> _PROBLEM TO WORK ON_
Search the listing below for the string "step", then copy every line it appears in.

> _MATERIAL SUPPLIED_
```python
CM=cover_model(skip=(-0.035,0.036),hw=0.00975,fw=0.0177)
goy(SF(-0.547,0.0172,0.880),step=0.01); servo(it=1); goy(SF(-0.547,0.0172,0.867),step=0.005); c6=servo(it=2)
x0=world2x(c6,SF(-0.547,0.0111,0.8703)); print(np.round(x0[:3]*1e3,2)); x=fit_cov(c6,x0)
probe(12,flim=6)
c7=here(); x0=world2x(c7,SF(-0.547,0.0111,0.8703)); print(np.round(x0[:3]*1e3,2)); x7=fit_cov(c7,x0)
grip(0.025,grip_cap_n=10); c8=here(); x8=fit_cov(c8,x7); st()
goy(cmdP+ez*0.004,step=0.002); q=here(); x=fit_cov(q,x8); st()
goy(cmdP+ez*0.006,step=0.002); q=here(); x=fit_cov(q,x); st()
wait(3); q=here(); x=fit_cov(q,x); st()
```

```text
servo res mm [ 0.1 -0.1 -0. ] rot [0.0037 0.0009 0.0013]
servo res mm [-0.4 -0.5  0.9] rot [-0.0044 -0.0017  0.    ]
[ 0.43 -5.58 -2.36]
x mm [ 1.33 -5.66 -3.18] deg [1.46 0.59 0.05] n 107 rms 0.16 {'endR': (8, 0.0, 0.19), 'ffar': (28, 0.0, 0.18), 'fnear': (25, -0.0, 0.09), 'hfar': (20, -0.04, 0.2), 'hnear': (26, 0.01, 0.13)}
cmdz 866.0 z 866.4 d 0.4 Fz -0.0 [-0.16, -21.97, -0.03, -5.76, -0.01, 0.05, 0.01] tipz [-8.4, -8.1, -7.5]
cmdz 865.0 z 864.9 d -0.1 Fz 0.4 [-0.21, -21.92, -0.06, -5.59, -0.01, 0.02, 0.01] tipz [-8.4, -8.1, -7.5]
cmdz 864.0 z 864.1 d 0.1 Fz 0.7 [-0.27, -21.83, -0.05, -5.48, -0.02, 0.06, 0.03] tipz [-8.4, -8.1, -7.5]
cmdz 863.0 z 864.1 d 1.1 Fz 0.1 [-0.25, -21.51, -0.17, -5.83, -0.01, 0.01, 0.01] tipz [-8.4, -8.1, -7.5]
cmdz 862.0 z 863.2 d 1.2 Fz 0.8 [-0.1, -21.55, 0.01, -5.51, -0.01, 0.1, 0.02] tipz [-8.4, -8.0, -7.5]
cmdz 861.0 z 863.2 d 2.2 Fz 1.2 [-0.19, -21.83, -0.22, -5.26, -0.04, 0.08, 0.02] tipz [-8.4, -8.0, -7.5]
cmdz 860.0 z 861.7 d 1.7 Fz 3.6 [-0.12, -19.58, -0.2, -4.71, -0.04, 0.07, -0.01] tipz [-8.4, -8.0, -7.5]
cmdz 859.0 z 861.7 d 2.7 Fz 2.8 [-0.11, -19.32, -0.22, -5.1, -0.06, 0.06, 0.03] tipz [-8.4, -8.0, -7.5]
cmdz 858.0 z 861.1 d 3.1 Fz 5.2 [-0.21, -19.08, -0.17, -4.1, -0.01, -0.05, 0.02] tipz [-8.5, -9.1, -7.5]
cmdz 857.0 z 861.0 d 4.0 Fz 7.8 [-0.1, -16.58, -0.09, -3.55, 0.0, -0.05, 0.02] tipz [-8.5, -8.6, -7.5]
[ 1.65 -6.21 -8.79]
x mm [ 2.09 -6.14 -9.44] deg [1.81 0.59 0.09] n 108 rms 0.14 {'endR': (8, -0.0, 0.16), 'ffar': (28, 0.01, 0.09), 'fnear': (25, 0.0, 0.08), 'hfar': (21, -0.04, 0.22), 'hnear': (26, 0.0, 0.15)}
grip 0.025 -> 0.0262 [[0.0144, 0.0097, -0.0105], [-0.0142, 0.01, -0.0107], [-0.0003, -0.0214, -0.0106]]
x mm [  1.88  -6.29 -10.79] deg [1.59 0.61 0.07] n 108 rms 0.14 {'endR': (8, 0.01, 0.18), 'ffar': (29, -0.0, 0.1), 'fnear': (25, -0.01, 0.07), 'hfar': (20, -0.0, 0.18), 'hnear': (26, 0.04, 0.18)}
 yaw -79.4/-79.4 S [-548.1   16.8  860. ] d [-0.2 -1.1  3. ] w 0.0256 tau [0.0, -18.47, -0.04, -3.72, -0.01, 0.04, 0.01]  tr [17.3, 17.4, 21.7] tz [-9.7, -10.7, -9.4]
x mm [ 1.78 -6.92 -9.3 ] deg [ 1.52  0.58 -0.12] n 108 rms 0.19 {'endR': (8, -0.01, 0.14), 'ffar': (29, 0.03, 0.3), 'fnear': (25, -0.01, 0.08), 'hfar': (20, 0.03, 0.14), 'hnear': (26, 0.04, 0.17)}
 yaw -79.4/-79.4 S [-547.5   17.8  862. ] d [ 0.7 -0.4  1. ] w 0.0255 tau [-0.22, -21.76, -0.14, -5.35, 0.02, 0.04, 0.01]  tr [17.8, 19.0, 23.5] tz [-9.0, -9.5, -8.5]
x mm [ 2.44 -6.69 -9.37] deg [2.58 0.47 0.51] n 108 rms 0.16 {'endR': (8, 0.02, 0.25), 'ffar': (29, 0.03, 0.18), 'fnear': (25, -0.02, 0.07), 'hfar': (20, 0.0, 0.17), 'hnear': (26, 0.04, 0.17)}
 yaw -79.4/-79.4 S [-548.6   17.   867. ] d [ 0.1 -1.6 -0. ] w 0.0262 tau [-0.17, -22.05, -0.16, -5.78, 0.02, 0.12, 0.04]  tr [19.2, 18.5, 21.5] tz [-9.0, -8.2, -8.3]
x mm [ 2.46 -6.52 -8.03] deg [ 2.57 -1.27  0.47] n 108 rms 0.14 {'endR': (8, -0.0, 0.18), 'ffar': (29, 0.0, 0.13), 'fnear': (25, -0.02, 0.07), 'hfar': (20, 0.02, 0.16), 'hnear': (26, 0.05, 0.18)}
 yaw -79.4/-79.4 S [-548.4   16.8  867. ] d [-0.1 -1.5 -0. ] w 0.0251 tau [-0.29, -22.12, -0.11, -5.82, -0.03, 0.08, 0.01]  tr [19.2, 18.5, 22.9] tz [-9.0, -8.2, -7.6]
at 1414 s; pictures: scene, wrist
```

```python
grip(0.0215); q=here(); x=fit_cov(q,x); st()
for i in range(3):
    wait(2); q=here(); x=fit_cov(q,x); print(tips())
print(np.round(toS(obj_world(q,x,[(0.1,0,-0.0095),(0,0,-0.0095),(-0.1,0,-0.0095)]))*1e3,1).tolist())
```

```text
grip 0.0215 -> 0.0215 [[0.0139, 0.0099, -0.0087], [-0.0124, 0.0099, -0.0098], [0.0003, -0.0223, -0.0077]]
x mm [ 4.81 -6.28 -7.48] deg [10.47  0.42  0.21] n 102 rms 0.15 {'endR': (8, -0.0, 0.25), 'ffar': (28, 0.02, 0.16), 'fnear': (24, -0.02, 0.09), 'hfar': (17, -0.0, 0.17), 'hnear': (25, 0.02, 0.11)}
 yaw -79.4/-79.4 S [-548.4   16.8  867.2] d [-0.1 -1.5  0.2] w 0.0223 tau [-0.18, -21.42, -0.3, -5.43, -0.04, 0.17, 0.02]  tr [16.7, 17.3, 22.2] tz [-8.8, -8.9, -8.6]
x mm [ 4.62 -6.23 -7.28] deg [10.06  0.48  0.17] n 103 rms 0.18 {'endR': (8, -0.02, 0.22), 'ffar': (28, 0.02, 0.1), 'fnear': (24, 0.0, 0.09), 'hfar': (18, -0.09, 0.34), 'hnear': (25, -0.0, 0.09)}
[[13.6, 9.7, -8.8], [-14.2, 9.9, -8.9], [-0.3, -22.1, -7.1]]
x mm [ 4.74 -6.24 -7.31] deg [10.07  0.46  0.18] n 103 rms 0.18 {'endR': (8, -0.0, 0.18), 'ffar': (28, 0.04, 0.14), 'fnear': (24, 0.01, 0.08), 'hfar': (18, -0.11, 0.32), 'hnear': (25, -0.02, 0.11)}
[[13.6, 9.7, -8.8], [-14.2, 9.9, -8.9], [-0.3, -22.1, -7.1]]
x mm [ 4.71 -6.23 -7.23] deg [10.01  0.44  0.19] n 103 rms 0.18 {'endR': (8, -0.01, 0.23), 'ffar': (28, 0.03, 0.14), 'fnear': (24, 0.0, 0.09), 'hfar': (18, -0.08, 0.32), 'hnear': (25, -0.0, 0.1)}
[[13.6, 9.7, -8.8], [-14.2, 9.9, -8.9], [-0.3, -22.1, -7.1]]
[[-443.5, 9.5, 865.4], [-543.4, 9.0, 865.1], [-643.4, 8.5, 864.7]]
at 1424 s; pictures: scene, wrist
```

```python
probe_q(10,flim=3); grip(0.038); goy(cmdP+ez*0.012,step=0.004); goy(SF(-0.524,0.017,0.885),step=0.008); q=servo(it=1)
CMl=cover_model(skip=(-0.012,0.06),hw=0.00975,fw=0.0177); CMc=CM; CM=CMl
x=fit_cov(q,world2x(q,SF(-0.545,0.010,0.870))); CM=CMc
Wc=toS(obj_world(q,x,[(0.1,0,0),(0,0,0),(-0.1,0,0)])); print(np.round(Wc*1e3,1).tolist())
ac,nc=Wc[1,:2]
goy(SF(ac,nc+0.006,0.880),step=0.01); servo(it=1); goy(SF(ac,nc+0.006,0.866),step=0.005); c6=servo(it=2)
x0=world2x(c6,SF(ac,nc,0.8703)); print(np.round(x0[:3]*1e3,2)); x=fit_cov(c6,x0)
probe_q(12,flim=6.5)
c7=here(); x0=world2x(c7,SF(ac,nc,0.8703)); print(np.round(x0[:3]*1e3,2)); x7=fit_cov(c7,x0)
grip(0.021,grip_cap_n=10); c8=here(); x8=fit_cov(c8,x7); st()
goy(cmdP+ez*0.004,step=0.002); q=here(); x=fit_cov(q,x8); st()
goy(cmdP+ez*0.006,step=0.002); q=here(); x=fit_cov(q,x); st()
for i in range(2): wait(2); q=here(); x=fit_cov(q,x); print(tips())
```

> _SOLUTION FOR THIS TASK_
goy(SF(-0.547,0.0172,0.880),step=0.01); servo(it=1); goy(SF(-0.547,0.0172,0.867),step=0.005); c6=servo(it=2)
goy(cmdP+ez*0.004,step=0.002); q=here(); x=fit_cov(q,x8); st()
goy(cmdP+ez*0.006,step=0.002); q=here(); x=fit_cov(q,x); st()
probe_q(10,flim=3); grip(0.038); goy(cmdP+ez*0.012,step=0.004); goy(SF(-0.524,0.017,0.885),step=0.008); q=servo(it=1)
goy(SF(ac,nc+0.006,0.880),step=0.01); servo(it=1); goy(SF(ac,nc+0.006,0.866),step=0.005); c6=servo(it=2)
goy(cmdP+ez*0.004,step=0.002); q=here(); x=fit_cov(q,x8); st()
goy(cmdP+ez*0.006,step=0.002); q=here(); x=fit_cov(q,x); st()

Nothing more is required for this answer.